Confession de minuit
- Author: Georges Duhamel
- Language: French
- Genre: Novel
- Publisher: Mercure de France
- Publication date: 1920 in literature
- Publication place: France

= Confession de minuit =

Confession de minuit, written by Georges Duhamel in 1920, is the first volume in the five-part series Vie et aventures de Salavin. In 1950, this novel was included in the list of the Grand prix des Meilleurs romans du demi-siècle.

==Summary==

The 30-year-old Louis Salavin lives in the Montagne Sainte-Geneviève quarter and works as a clerk in Paris. One morning, unable to control a strange impulse, he touches the earlobe of Mr Sureau, the chairman of his company. Shortly after this senseless act, Salavin loses his job and slowly becomes dispirited, apathetic, and disgusted with himself. He consequently stays in his room in the modest apartment, located in rue du Pot-de-Fer, which he shares with his mother, who is attentive and affectionate to him. Forcing himself to get off his couch, the only place which gives him shelter and enables him to converse about his condition, Salavin wanders about in the streets of Paris, sometimes to find a job, which would be unlikely, and other times to avoid his friends and his own thoughts. After six months of not working, his only real friend invites him for lunch on Christmas day. Beholding Octave's wife's armpit, Salavin is seized with a new sudden impulse. Tortured by the erotic fantasies this sight generates, he rushes out of his friend's house.
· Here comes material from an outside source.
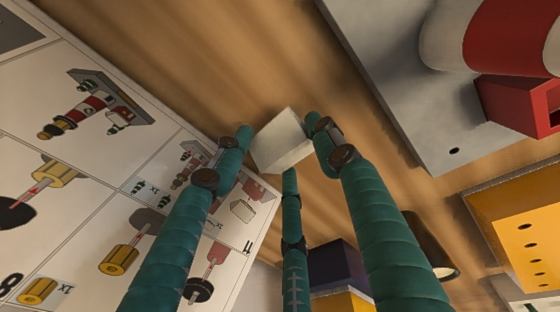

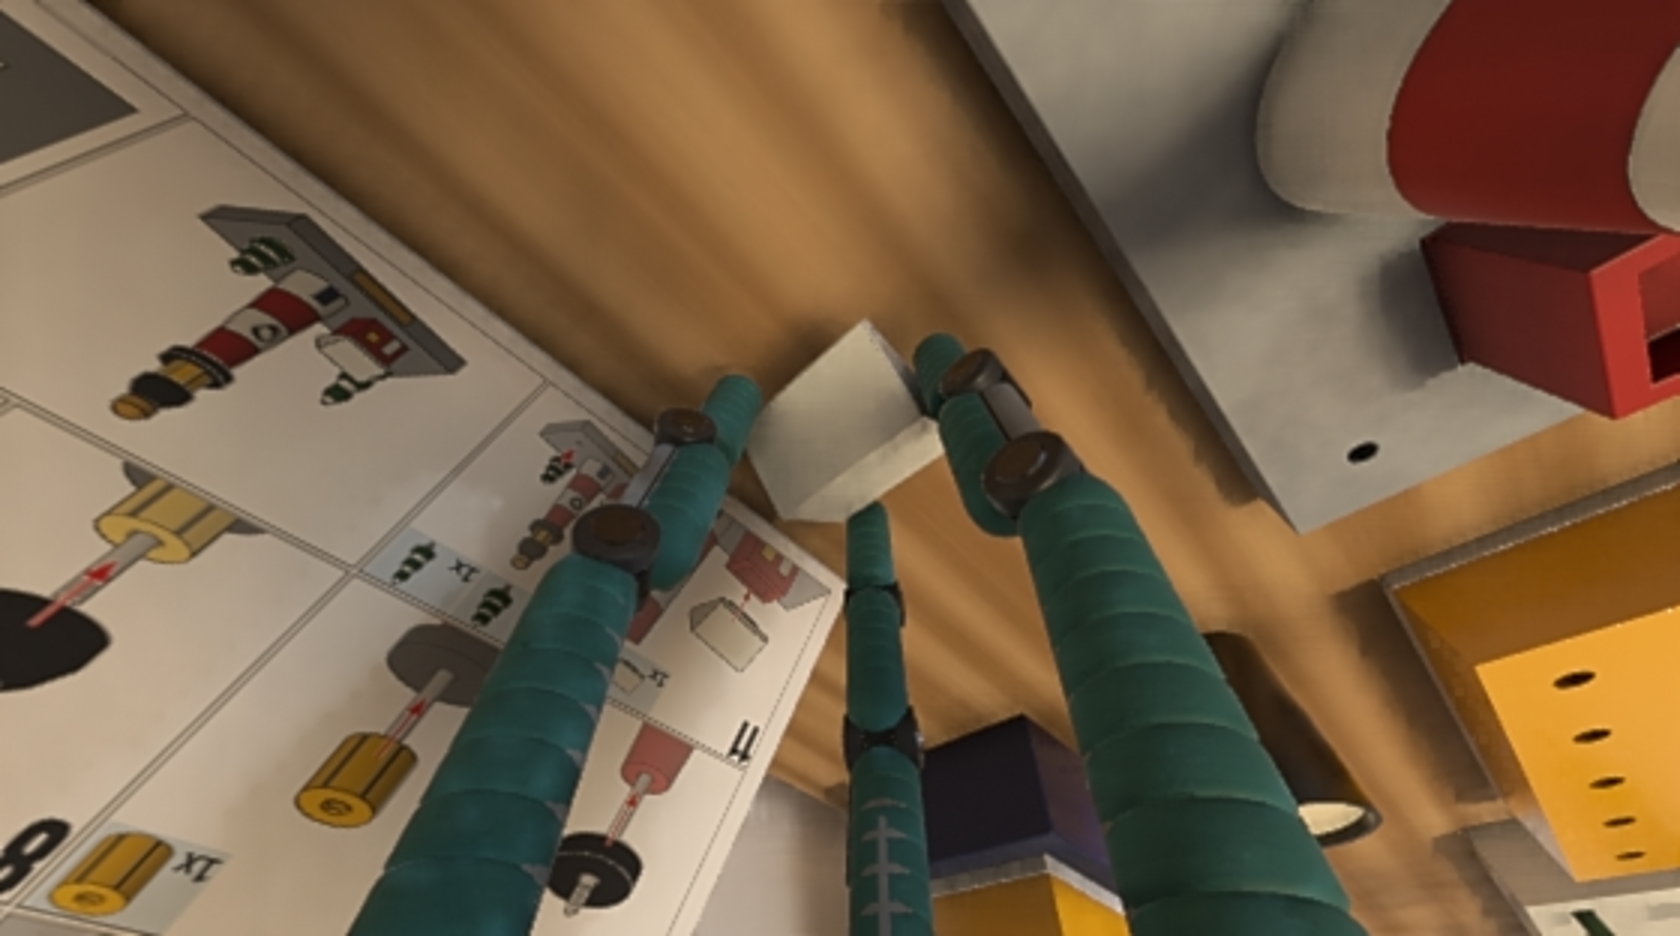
In the evening, when he comes home, he must furthermore face his mother's suggestion of an arranged marriage with Marguerite, a seamstress who lives in the same building and whom he is quite fond of. Salavin definitely leaves his house and the life he has led until then and, late in the night, in a pub, confesses his strange story to the reader.

In Nouvelle rencontre de Salavin, a short story attached to the novel in a fable format, Salavin becomes almighty, capable of deciding his own destiny and that of the people around him. He overcomes his fate and fatalism, gaining a job and money, but his power leads him to despair and to suicide. Suddenly, he wakes up and realizes that it was all a dream; groggy with alcohol and fatigue, he had dozed off at the bistro table.

==Reception and influence==

The critic Charles Du Bos (1882-1939) said of Confession de minuit that the "story is valuable for its familiar straightforwardness, similar to that of rustic furniture that craftsmen used to carve in wood, and where decoration seems to be the signature of a conscience in a good state.

Confession de minuit is considered one of the influences in Albert Camus's writing of The Fall in 1956.

==Film adaptation==

In 1963, Pierre Granier-Deferre directed the movie Les Aventures de Salavin, with the subtitle La Confession de minuit, starring Maurice Biraud, Julien Carette, Mona Dol and Geneviève Fontanel. It was released the following year.

== Editions ==
- Mercure de France, Paris, 1920.
- Henri Jonquières & Cie, Paris, 1926 – illustration by Berthold Mahn.
- Vie et aventures de Salavin (omnibus edition), Paris, 2008, ISBN 978-2-258-07585-6.